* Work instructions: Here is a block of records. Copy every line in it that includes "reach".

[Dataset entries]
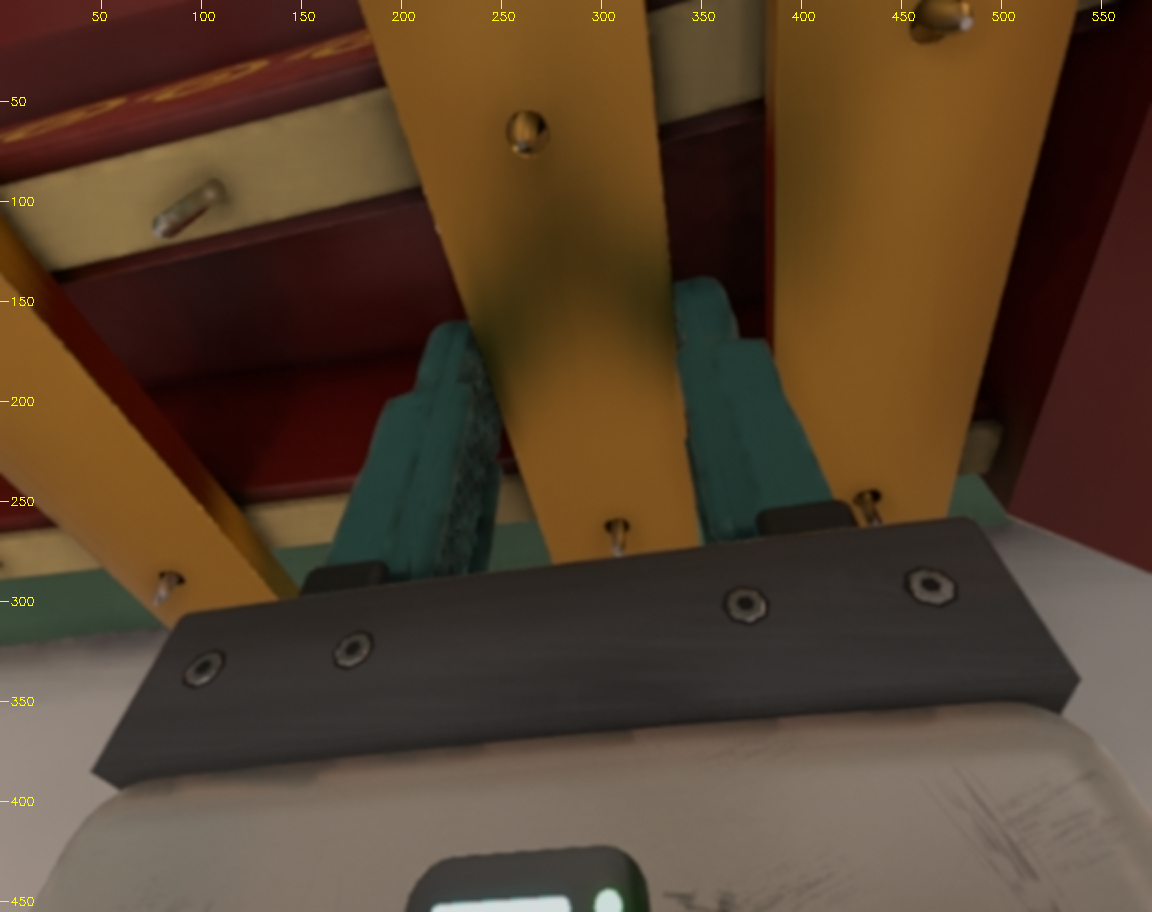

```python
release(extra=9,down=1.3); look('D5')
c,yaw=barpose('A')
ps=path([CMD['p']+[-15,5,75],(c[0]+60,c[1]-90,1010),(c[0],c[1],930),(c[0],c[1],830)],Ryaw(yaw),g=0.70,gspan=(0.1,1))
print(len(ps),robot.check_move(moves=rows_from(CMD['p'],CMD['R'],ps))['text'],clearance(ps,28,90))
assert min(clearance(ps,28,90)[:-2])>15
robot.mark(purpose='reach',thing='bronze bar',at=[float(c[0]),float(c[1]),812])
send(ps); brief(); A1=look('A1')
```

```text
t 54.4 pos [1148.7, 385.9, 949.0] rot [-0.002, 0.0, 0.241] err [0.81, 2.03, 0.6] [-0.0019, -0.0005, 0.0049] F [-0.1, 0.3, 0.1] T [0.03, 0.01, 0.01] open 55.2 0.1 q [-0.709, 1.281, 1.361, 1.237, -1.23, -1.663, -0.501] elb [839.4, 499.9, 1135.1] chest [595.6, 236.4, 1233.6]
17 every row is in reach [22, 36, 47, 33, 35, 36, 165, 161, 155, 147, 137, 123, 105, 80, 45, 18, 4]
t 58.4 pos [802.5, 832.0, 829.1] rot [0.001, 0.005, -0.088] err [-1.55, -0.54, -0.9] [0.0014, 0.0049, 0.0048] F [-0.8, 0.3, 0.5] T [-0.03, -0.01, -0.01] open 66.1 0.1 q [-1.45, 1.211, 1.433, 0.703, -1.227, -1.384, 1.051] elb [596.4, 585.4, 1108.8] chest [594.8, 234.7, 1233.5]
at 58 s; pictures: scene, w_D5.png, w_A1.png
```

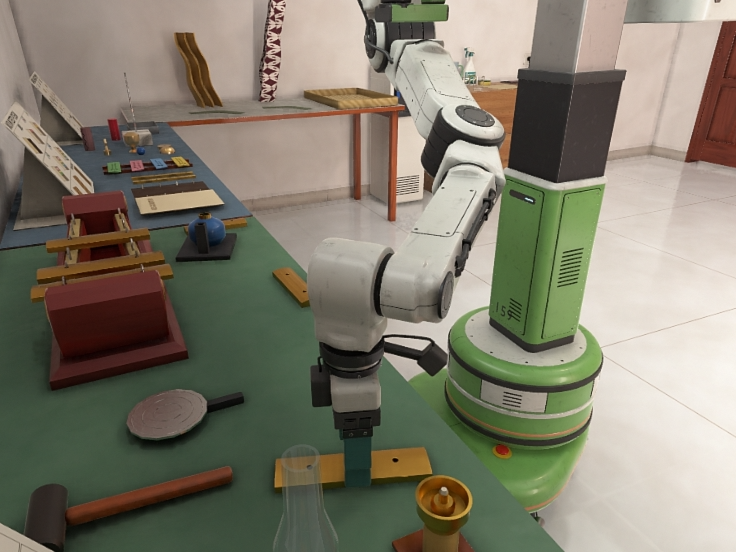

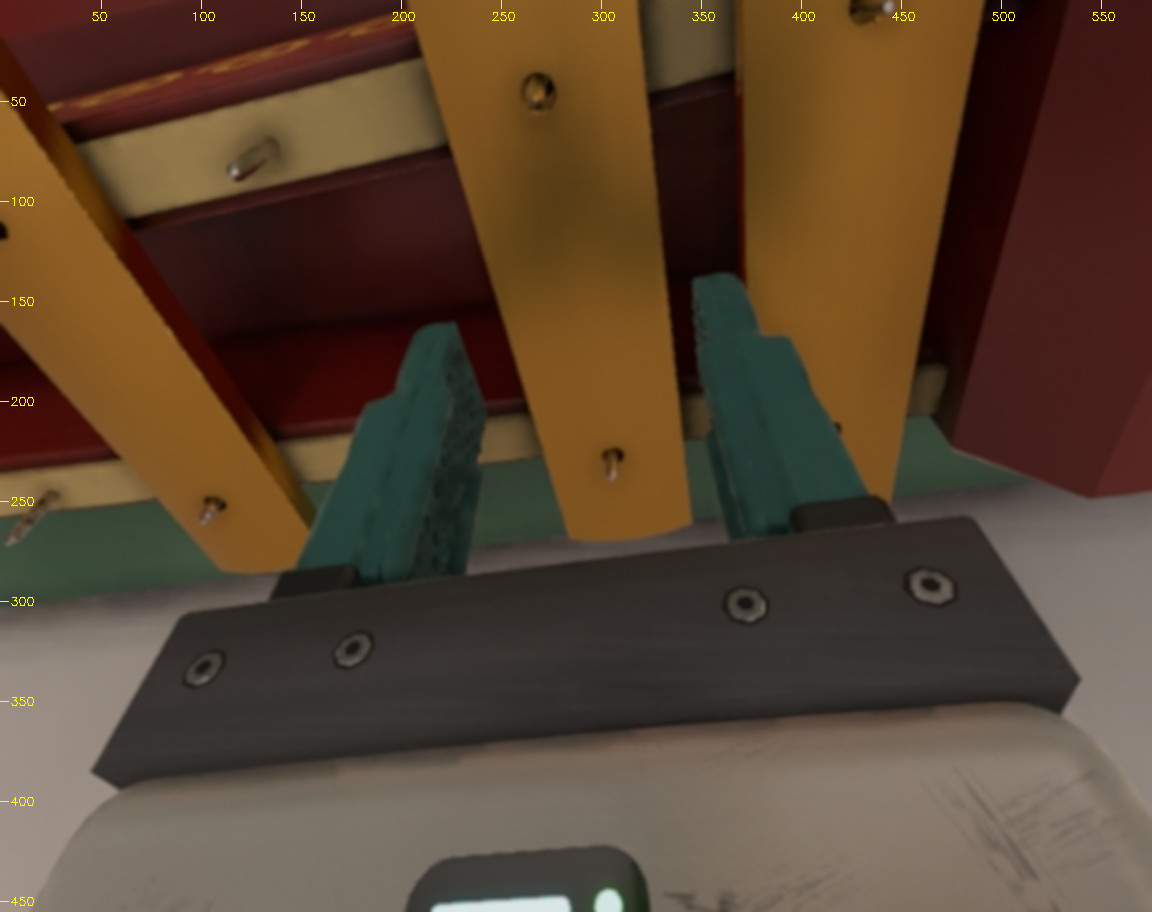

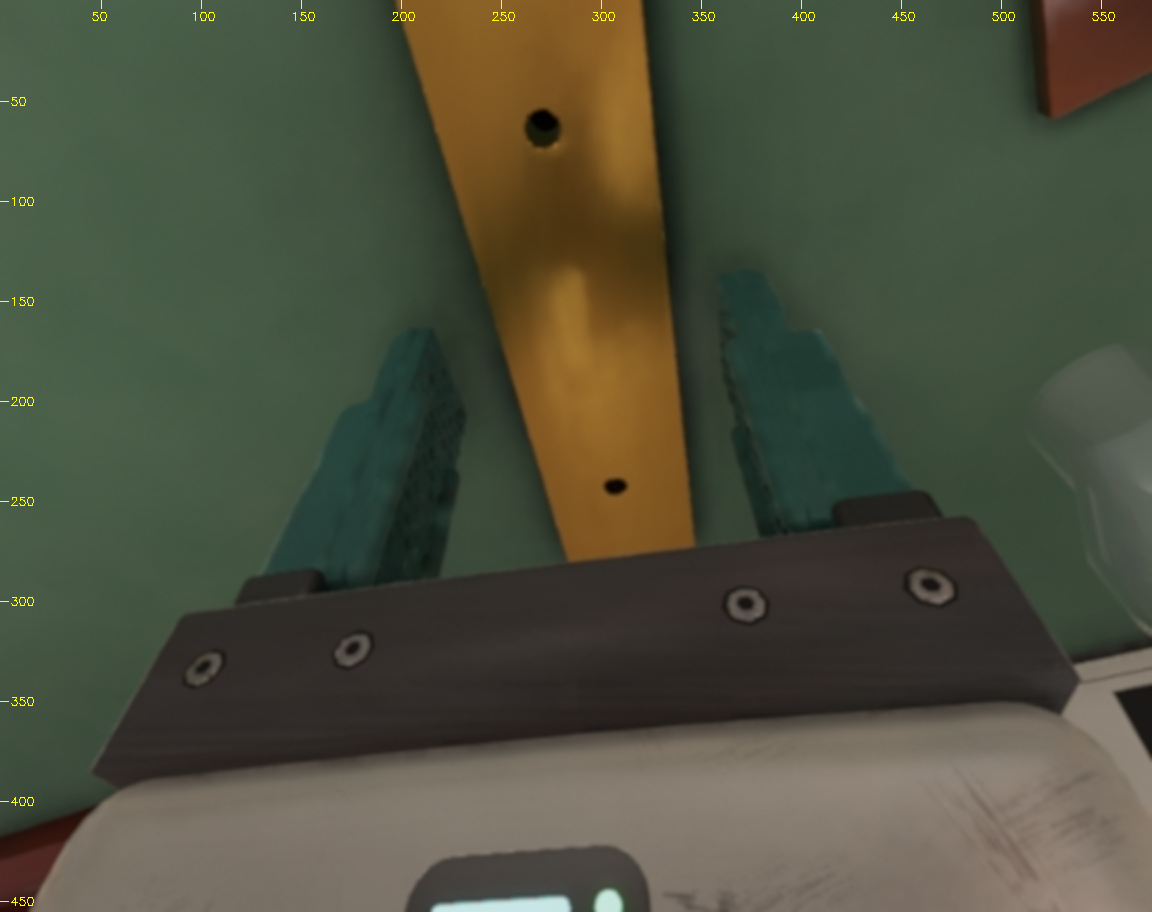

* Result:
robot.mark(purpose='reach',thing='bronze bar',at=[float(c[0]),float(c[1]),812])
17 every row is in reach [22, 36, 47, 33, 35, 36, 165, 161, 155, 147, 137, 123, 105, 80, 45, 18, 4]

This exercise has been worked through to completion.